Help understanding a passage from a proof of change of variables formula

[psie]

TL;DR

I'm reading a proof of the change of variables formula for a $C^1$ diffeomorphism $G:\Omega\subset\mathbb R^n\to\mathbb R^n$ in Folland for the Lebesgue integral, that is $$\int_{G(\Omega)}f(x)\,dx=\int_\Omega f\circ G(x)|\det D_xG|\,dx.$$Here $D_xG$ is the Jacobian matrix.

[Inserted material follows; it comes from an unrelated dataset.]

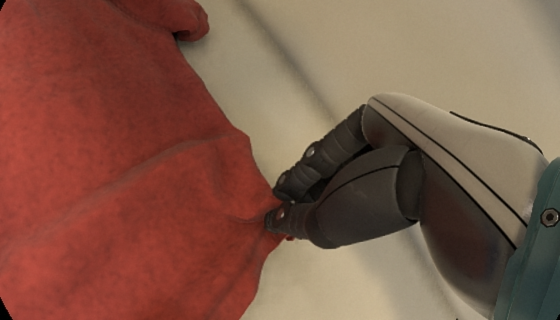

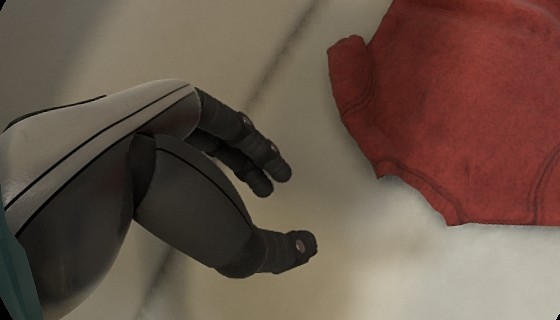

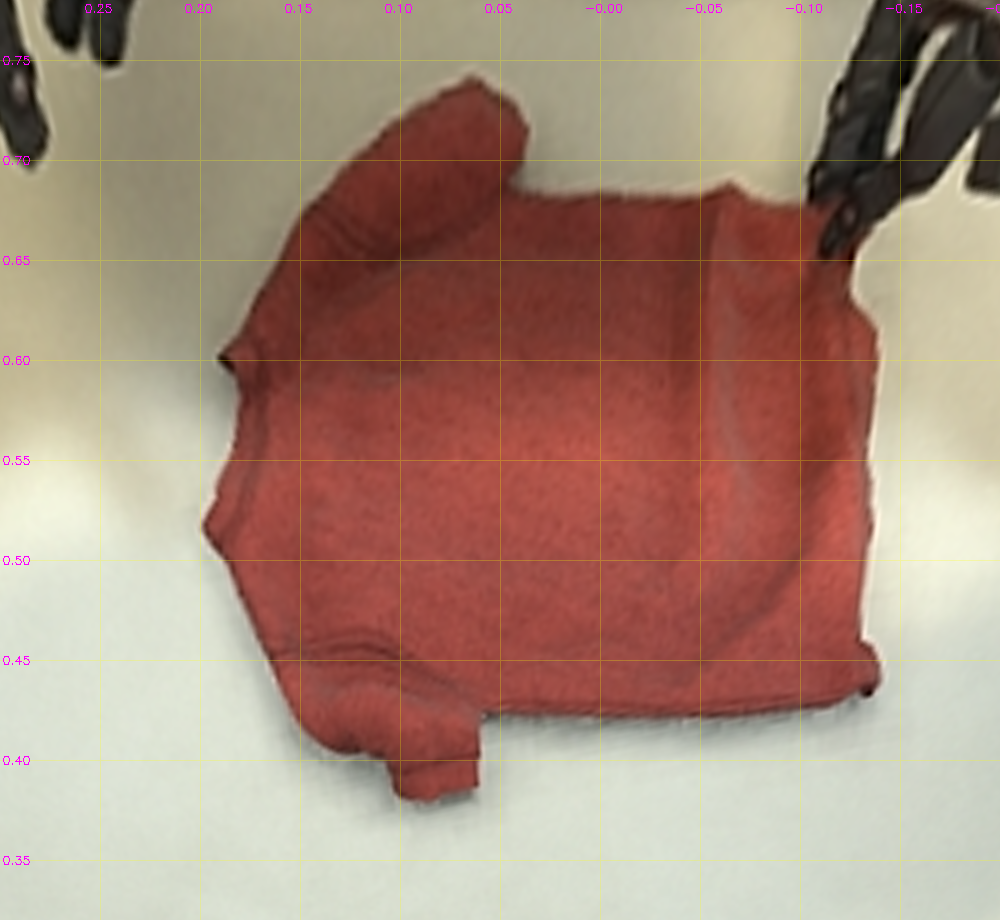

There's a reference to an earlier theorem that I struggle with.

Here's an excerpt from the proof of the change of variables formula in Folland's book (Theorem 2.47, page 76, 2nd edition, 6th and later printings):

Let $W_K=\Omega\cap\{x:|x|<K\text{ and } |\det D_xG|<K\}$. If $E$ is a Borel subset of $W_K$, by Theorem 2.40 there is a decreasing sequence of open sets $U_j\subset W_{K+1}$ such that $E\subset \bigcap_1^\infty U_j$ and $m\left(\bigcap_1^\infty U_j\setminus E\right)=0$.

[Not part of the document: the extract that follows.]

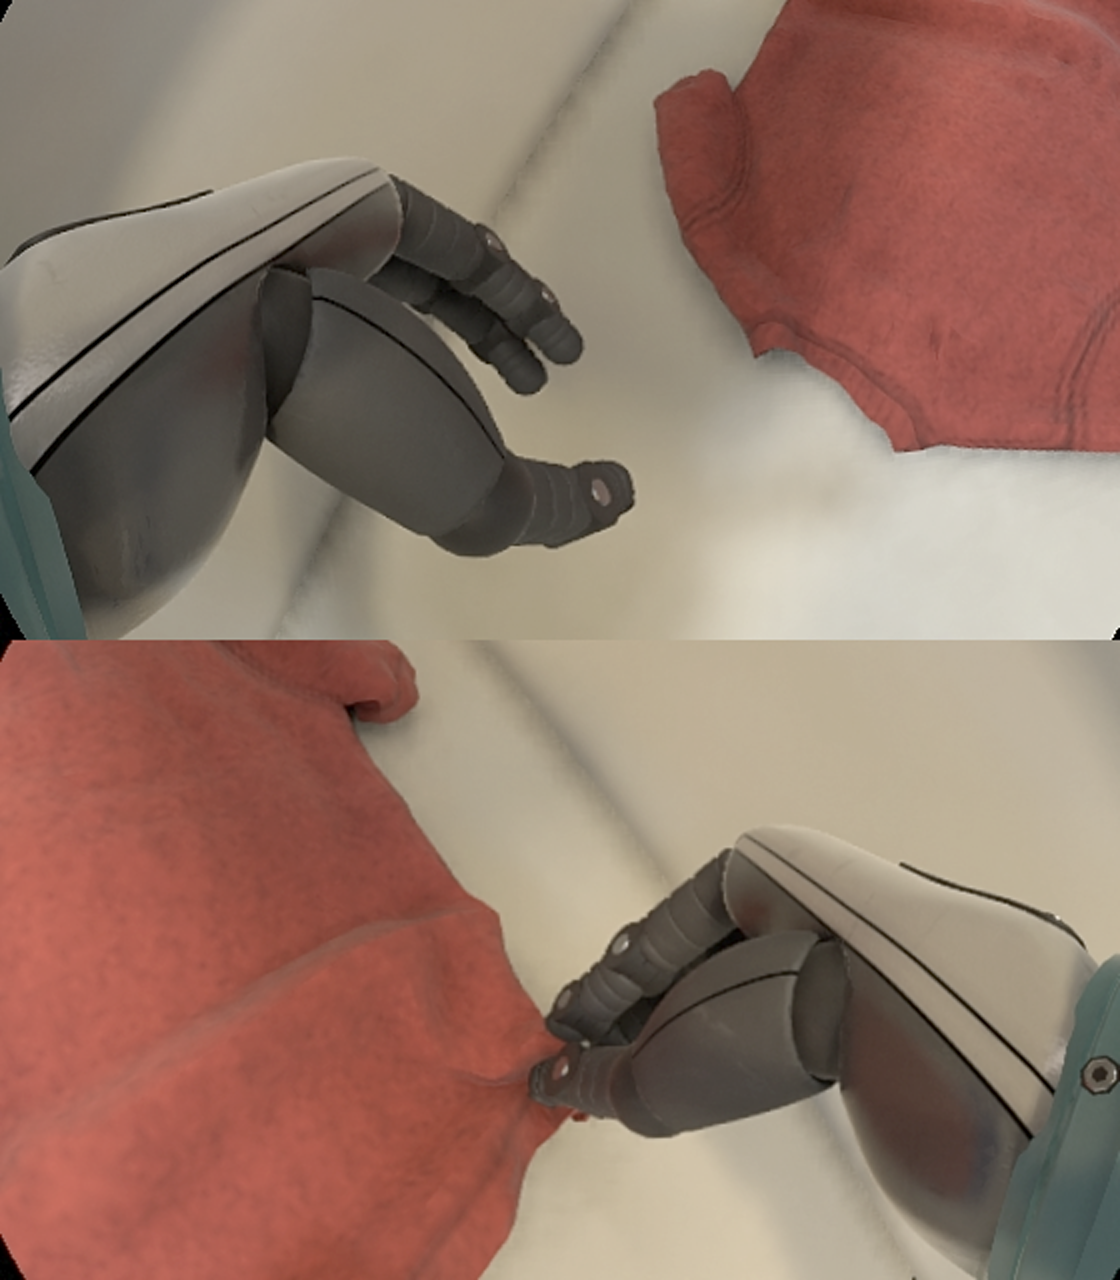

For reference, see Theorem 2.40 below. I don't understand how he is using Theorem 2.40 in the quoted passage. Which part of Theorem 2.40 is he using? Moreover, I don't understand the role of $W_K$ and in particular, why $U_j\subset W_{K+1}$? It'd be awesome if someone could clarify these points.

 

[psie]

I've worked it out I think. He uses part (a) and everything follows from this. I know, I didn't give a lot of context, but the proof is long.